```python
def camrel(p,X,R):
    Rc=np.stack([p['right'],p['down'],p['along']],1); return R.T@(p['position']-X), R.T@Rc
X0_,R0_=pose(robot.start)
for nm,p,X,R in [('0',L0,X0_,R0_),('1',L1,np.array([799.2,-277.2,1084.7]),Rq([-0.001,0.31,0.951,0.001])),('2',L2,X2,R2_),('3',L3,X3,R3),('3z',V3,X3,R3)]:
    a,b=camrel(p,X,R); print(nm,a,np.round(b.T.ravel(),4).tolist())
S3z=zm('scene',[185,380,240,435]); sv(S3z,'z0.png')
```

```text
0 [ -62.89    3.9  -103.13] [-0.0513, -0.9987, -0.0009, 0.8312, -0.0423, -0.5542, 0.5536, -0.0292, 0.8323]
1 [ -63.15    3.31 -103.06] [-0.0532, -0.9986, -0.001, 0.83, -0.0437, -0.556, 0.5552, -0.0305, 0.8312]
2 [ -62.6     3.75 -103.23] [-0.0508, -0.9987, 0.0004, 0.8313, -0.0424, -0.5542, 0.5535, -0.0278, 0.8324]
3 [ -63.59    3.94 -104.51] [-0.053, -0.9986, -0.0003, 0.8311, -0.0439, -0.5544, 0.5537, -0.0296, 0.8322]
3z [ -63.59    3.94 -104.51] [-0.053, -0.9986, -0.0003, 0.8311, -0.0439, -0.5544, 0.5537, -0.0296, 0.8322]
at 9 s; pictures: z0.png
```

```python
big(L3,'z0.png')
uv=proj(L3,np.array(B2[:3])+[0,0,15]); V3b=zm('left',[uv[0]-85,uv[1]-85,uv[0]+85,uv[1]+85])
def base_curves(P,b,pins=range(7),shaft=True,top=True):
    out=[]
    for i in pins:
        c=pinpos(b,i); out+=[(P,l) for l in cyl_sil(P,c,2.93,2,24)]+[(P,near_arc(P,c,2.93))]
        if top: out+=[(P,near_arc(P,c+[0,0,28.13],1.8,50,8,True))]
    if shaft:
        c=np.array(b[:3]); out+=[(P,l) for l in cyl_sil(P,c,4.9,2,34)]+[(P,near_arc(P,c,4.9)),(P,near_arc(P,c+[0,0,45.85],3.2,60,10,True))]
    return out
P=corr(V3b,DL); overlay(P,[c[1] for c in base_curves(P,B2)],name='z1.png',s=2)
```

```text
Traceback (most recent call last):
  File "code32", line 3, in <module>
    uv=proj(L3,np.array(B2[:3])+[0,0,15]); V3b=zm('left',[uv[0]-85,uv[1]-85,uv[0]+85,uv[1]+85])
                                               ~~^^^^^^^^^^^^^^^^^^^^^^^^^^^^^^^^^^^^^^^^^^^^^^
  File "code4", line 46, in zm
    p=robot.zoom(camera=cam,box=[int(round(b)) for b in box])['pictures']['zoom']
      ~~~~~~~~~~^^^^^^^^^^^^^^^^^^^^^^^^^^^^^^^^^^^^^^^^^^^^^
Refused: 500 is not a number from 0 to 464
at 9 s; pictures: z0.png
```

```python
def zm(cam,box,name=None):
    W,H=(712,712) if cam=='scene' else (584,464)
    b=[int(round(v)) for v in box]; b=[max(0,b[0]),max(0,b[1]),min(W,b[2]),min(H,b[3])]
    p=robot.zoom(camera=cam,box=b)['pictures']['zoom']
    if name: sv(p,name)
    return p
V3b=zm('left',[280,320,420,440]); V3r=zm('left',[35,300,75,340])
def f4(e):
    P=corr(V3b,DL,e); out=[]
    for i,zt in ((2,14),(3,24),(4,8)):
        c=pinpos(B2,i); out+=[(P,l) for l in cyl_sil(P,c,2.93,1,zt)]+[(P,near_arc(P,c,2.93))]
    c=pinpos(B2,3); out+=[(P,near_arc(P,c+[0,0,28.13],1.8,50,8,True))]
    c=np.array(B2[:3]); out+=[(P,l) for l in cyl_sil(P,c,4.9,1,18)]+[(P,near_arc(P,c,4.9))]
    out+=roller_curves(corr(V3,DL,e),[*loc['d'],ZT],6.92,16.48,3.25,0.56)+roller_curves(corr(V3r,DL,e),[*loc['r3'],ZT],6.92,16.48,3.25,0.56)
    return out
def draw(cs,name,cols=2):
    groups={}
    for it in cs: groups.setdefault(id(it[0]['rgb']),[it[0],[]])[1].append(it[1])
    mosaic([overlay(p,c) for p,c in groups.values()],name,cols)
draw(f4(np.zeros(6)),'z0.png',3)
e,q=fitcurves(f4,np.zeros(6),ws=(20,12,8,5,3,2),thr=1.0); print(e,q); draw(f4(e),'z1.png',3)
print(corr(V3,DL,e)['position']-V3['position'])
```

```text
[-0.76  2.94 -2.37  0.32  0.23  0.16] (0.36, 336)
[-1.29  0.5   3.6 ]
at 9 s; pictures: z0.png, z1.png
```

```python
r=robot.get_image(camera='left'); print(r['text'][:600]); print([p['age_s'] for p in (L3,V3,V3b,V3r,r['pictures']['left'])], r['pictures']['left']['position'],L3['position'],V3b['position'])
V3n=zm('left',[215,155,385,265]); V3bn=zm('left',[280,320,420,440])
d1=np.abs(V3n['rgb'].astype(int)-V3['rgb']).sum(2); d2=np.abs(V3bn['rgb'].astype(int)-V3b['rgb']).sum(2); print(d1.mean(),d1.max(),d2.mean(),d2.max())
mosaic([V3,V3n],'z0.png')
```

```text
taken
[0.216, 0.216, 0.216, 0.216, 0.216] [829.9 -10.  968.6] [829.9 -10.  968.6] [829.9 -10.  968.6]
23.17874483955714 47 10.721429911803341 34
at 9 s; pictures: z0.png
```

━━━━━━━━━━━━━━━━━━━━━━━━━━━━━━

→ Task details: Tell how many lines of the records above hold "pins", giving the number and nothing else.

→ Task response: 2